In each case, the developers of NTP have responded quickly with fixes or recommendations for remediating these attacks. Additionally, the development team has continued to look ahead and has worked to enhance the security of NTP.
Unfortunately, that has not translated to an improved security picture for NTP. Part of the problem with NTP is that it is a “set it and forget protocol.” When a new router or server is deployed NTP is configured and then most likely never touched again on that device. This often includes not upgrading the NTP daemon as new releases are available and it definitely does not include updating NTP configuration as new security recommendations are released. This means that there are a lot of vulnerable NTP clients and servers that are publicly accessible.
As a side project I run an NTP server that is part of the NTP Pool Project and is included in the pool.ntp.org rotation. I collect some statistical data from the incoming requests in order to understand more about how NTP traffic works from the server side. On August 1st, I collected 12 hours of NTP version data to see what the clients connecting to the server were running. I like the NTP Pool Project because it matches up random clients with servers that are part of the pool. This means that the server I manage sees a pretty random slice of traffic from around the world.

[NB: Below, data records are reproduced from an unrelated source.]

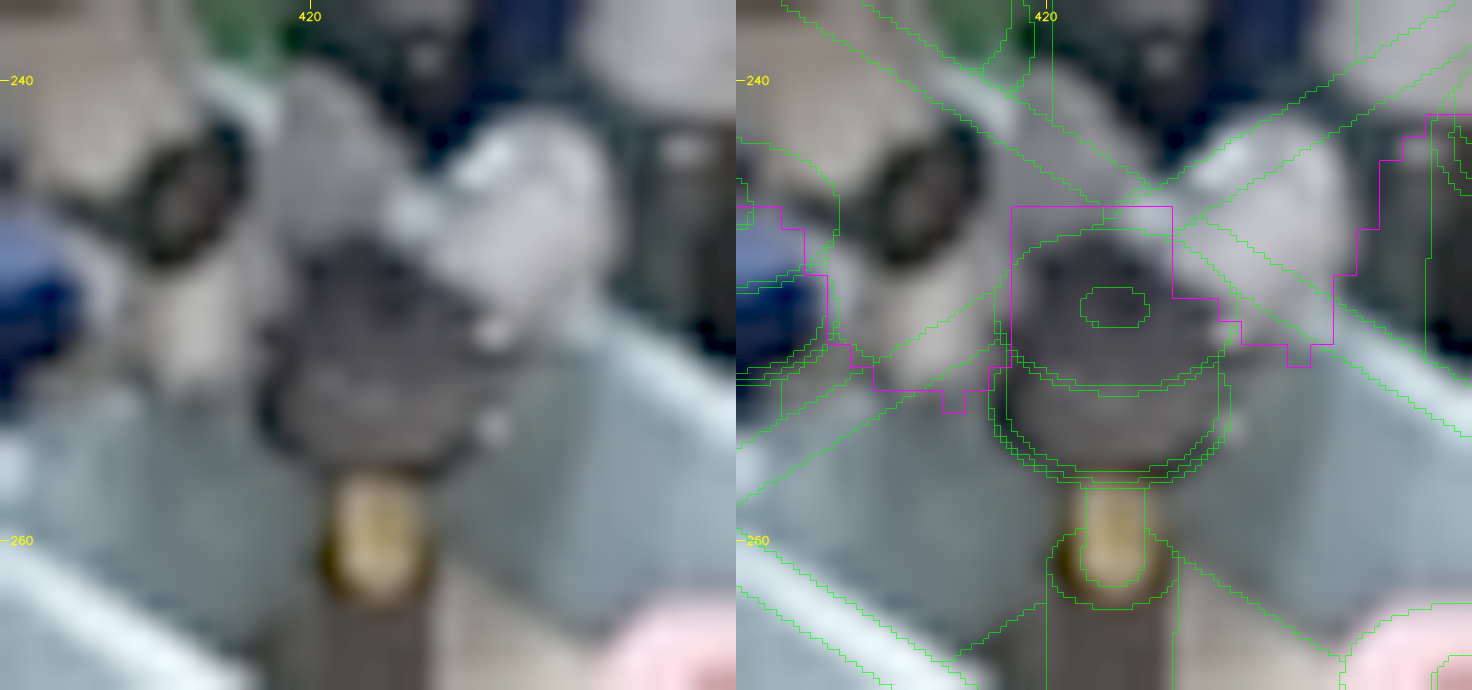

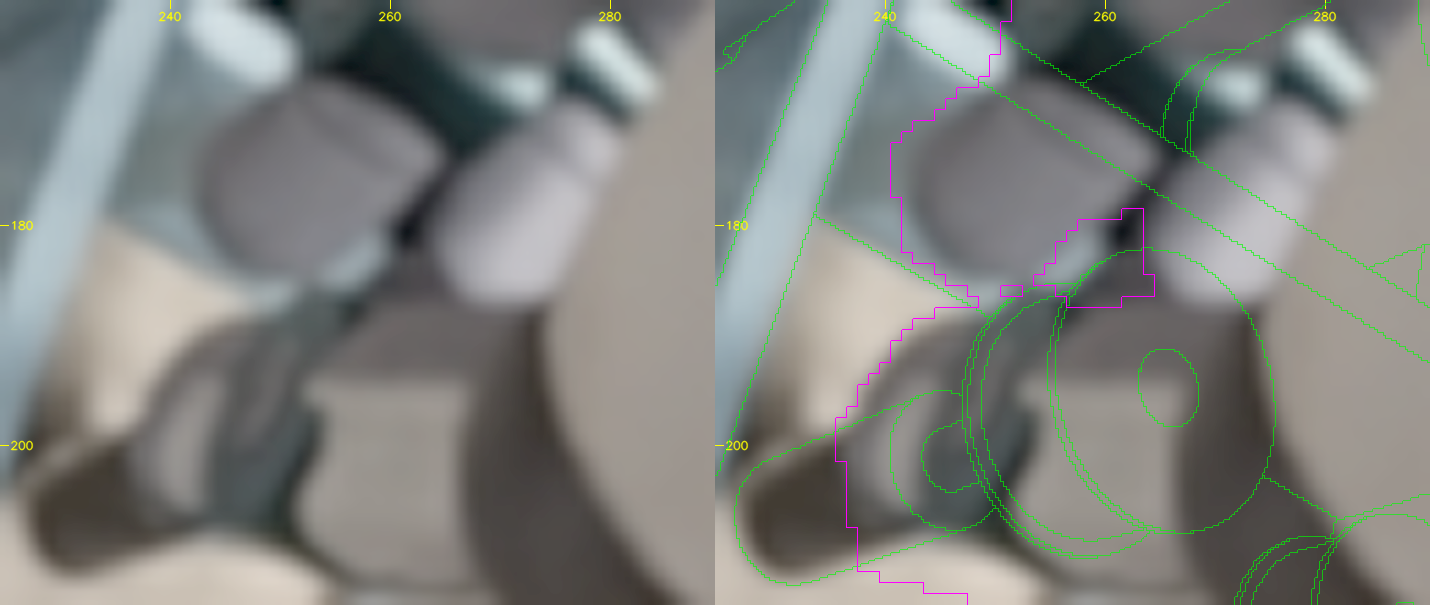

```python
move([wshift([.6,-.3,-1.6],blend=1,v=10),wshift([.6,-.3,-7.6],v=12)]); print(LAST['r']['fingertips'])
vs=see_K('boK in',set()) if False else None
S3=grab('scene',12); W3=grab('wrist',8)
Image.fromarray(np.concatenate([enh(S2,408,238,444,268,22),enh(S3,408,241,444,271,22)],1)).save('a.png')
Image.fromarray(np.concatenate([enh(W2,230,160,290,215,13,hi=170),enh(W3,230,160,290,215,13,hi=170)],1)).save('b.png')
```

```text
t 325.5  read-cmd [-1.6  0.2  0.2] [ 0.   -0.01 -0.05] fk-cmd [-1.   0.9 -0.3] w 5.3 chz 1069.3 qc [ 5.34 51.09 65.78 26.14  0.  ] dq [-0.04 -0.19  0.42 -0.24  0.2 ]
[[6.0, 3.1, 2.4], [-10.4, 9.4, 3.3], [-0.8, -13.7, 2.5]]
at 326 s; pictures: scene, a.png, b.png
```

A little bit of background. NTP version 0 was first released with RFC 958 in 1985 (David L Mills actually developed it prior to that, but the release of the RFC is a good start date), more than 30 years ago. NTP version 3, documented in RFC 1305, was released by Mills in 1992. The most recent version of NTP, version 4, was released in 2010 and documented by Mills and team in RFC 5905. That means that the most recent version of NTP is more than 6 years old.
During the 12 hour period I was monitoring for incoming version information I saw a total of 4,597,036 incoming NTP requests. Of those 4,597,036 requests, 1,216,867 or 26.47% were NTP version 3 requests. Six years in, more than a quarter of NTP clients still have not upgraded to a version of the NTP daemon that supports version 4. Even in the small sample size that I was presented, 1,216,867 NTP clients have the potential to be used in a DDoS attack or are potentially exposing the rest of the network to attack.
All of the hard work being done by the NTP development team and researchers who are driving the improvements in NTP security doesn’t mean anything if the end users of the NTP protocol don’t focus on upgrading their systems and improving security practices around NTP.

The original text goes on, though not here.